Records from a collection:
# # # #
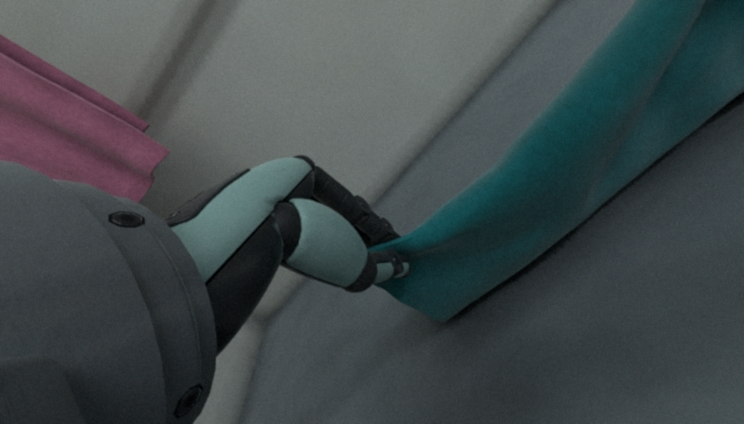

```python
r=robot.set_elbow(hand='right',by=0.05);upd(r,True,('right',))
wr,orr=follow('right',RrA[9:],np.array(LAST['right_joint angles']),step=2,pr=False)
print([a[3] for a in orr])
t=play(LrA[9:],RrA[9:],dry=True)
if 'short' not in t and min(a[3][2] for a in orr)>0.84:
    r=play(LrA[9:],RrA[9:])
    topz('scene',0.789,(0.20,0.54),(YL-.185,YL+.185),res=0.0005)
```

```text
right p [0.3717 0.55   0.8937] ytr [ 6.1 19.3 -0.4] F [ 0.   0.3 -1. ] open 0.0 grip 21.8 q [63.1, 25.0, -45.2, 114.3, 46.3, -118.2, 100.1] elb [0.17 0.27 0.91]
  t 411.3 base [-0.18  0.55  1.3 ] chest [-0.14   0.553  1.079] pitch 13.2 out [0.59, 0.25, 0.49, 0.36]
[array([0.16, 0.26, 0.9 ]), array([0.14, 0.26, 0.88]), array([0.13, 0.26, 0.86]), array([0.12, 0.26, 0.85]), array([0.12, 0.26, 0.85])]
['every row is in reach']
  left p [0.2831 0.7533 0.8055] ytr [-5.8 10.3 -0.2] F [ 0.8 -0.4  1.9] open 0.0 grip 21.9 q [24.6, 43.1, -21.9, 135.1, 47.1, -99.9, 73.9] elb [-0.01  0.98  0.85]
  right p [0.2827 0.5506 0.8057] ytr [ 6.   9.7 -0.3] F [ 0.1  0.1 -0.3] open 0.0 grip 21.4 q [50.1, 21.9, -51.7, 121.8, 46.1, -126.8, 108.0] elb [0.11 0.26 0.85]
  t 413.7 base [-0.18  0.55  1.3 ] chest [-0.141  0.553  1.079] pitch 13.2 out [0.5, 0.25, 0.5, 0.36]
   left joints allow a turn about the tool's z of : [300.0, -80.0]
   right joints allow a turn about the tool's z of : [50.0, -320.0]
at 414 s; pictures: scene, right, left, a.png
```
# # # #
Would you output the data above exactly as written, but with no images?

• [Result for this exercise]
```python
r=robot.set_elbow(hand='right',by=0.05);upd(r,True,('right',))
wr,orr=follow('right',RrA[9:],np.array(LAST['right_joint angles']),step=2,pr=False)
print([a[3] for a in orr])
t=play(LrA[9:],RrA[9:],dry=True)
if 'short' not in t and min(a[3][2] for a in orr)>0.84:
    r=play(LrA[9:],RrA[9:])
    topz('scene',0.789,(0.20,0.54),(YL-.185,YL+.185),res=0.0005)
```

```text
right p [0.3717 0.55   0.8937] ytr [ 6.1 19.3 -0.4] F [ 0.   0.3 -1. ] open 0.0 grip 21.8 q [63.1, 25.0, -45.2, 114.3, 46.3, -118.2, 100.1] elb [0.17 0.27 0.91]
  t 411.3 base [-0.18  0.55  1.3 ] chest [-0.14   0.553  1.079] pitch 13.2 out [0.59, 0.25, 0.49, 0.36]
[array([0.16, 0.26, 0.9 ]), array([0.14, 0.26, 0.88]), array([0.13, 0.26, 0.86]), array([0.12, 0.26, 0.85]), array([0.12, 0.26, 0.85])]
['every row is in reach']
  left p [0.2831 0.7533 0.8055] ytr [-5.8 10.3 -0.2] F [ 0.8 -0.4  1.9] open 0.0 grip 21.9 q [24.6, 43.1, -21.9, 135.1, 47.1, -99.9, 73.9] elb [-0.01  0.98  0.85]
  right p [0.2827 0.5506 0.8057] ytr [ 6.   9.7 -0.3] F [ 0.1  0.1 -0.3] open 0.0 grip 21.4 q [50.1, 21.9, -51.7, 121.8, 46.1, -126.8, 108.0] elb [0.11 0.26 0.85]
  t 413.7 base [-0.18  0.55  1.3 ] chest [-0.141  0.553  1.079] pitch 13.2 out [0.5, 0.25, 0.5, 0.36]
   left joints allow a turn about the tool's z of : [300.0, -80.0]
   right joints allow a turn about the tool's z of : [50.0, -320.0]
at 414 s; pictures: scene, right, left, a.png
```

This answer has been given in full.